Mai un dibattito, mai una presa di posizione, nemmeno quando, qualche anno fa, con il passaggio Asp-Dfa, la scuola è diventata, prima per tutti poi per una parte, un miraggio lontano. Quelli della mia generazione ricevevano almeno, come concreta promessa di liberazione, un paio di classi e una quarantina di studenti con cui farsi le ossa, ragazzi che garantivano un’immediata risposta intorno alla bontà delle nostre lezioni. Erano momenti preziosi, in vista dei quali non si lesinavano ore e ore di preparazione. Ma che soddisfazione quando si scopriva che un racconto di Buzzati poteva suscitare un’adesione solo sperata, che piacere quando Verga strapazzava le loro visioni della donna e dell’amore.
Gli abilitandi di oggi, in particolare quelli per il settore medio, devono pagare una retta, sottostare al medesimo beckettiano insegnamento che ho conosciuto io, ma non hanno una classe loro, non hanno uno stipendio nemmeno magro, non hanno. Gli si promette, all’inizio del primo anno, che in vista del secondo vi sarà almeno la possibilità di insegnare a tempo parziale, di raggranellare qualche soldo e di provare l’ebbrezza di gestire una classe propria.
Tuttavia le cose sono cambiate. Le promesse si sono rivelate bugie.
Ho appena saputo che ad alcuni abilitandi del secondo anno del Dfa non sono state assicurate le promesse ore di insegnamento in settembre. Nemmeno una misera classe, nemmeno la soddisfazione di poter fare i conti con gli allievi senza la presenza di un tutore; nemmeno quei pochi spiccioli da esibire ai genitori per i neo-laureati, ma che ben altro possono rappresentare per chi, magari a quarant’anni, decide di cambiare vita e dedicare il proprio tempo e il proprio sapere alla formazione dei più giovani. È forse questa la categoria più vessata dal Dfa, che sembra prediligere i freschi laureati, guardando con sospetto i dottorati, quelli con due lauree, chi ha svolto un’altra professione per vent’anni. Non esistono vie economicamente sopportabili per questi profili, quasi si voglia ostacolarne l’entrara nella scuola, quasi si pensi che, se hanno abbandonato un’altra professione, debbano essere poco affidabili.

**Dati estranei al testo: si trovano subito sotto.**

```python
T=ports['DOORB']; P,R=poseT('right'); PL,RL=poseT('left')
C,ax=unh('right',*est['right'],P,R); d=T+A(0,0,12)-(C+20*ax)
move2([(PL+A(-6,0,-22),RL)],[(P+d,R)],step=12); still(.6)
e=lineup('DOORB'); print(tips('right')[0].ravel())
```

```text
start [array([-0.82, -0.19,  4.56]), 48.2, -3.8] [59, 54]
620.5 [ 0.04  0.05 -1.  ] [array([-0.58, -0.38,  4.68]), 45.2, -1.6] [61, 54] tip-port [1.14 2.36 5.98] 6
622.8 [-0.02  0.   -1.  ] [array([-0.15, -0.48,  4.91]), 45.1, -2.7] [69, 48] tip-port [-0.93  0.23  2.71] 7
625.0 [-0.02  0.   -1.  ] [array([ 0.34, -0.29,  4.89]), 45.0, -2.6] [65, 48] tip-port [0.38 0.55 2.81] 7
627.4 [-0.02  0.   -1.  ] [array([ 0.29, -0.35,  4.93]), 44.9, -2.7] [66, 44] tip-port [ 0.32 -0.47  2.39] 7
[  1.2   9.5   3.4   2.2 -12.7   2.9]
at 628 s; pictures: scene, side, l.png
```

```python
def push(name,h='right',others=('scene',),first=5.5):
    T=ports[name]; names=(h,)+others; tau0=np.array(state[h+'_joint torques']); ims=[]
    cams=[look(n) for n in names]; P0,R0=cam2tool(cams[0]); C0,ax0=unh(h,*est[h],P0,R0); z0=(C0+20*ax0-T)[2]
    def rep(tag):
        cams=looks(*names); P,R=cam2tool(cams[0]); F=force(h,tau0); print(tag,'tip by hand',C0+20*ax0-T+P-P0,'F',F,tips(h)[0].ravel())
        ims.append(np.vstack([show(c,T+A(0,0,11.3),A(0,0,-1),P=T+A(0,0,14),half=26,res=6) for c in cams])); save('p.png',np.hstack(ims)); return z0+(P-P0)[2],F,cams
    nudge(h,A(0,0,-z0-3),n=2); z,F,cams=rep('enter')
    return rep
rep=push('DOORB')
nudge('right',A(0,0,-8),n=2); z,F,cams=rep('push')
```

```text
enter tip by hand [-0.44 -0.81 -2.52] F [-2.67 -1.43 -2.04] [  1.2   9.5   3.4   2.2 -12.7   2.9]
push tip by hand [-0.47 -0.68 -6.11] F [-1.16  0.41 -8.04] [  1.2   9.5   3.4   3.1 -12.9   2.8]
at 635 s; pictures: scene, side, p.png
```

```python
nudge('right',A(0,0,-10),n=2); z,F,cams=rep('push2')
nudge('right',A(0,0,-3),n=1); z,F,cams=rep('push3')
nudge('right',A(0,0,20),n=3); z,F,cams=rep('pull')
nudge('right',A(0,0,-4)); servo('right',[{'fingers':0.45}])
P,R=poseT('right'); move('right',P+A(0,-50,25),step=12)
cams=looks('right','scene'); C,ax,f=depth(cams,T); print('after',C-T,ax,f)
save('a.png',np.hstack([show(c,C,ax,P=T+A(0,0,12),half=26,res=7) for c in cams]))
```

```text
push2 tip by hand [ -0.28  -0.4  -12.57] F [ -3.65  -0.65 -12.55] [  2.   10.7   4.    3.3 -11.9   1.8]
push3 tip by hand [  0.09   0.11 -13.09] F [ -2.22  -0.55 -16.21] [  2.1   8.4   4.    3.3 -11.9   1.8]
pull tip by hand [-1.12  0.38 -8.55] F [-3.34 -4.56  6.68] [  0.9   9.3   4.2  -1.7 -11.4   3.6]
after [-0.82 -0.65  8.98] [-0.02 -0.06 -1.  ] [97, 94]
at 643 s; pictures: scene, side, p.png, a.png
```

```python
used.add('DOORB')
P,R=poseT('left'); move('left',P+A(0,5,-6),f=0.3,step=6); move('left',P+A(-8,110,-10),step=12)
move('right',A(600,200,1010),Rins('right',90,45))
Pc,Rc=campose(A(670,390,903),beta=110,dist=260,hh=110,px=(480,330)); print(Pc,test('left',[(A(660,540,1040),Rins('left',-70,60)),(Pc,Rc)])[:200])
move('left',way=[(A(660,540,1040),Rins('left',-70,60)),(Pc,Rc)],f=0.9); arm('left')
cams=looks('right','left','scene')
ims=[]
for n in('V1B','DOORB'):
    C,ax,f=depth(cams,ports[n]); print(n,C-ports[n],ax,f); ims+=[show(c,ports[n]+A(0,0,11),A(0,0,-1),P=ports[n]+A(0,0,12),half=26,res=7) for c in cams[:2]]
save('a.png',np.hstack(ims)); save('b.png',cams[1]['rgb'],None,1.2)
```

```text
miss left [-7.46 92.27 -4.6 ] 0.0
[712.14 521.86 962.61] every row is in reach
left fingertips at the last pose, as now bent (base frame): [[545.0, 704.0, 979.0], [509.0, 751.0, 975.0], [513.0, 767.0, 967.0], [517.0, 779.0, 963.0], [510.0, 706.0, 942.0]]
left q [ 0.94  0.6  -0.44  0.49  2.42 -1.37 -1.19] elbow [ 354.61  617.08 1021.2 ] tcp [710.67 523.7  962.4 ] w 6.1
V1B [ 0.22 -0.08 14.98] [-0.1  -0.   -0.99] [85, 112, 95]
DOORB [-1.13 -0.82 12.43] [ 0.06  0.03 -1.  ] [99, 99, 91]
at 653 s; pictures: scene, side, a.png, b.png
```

Lunedì mattina un mio conoscente, dopo aver telefonato in dipartimento, ha scoperto che, nell’anno scolastico 2017-2018, non ci sarebbero state ore di insegnamento per alcuni studenti del secondo anno del Dfa. Non solo non si è mantenuta la promessa, dunque; la direzione del Dfa non li ha nemmeno avvertiti, incurante dei loro destini e delle loro situazioni personali. La mancanza di un incarico non è solo un colpo a livello economico, significa anche che queste persone otterrano il diploma di capacità senza aver avuto l’occasione di provarsi sul serio, in modo libero e indipendente, in una classe. Quale eco possono avere i discorsi dei professori di pedagogia o di didattica se non si è avuta la possibilità di chiudere la porta dietro di sé, avvicinarsi alla cattedra e verificare se quello che si sa può trovare il modo di risultare interessante per gli altri?
Non sono in grado di capire come mai la direzione del Dfa e il Decs non siano stati capaci di collaborare e di trovare spazio per i docenti in formazione, lo trovo però grave sia nei confronti delle persone sia perché questa situazione diminuisce ulteriormente il valore di una scuola che non ha mai smesso di suscitare malumori in chi l’ha frequentata.
Credo che una delle poche argomentazioni a difesa della presenza del Dfa in Ticino risieda nella possibilità che si concede agli studenti di entrare presto e con dignità nel mondo della scuola; altrimenti è più sensato assegnare, come capita in molte realtà, alle università il compito di formare i nuovi docenti. Ne hanno i mezzi e le persone.
*Tommaso Soldini, insegnante. Articolo apparso su La Regione lo scorso 28 luglio.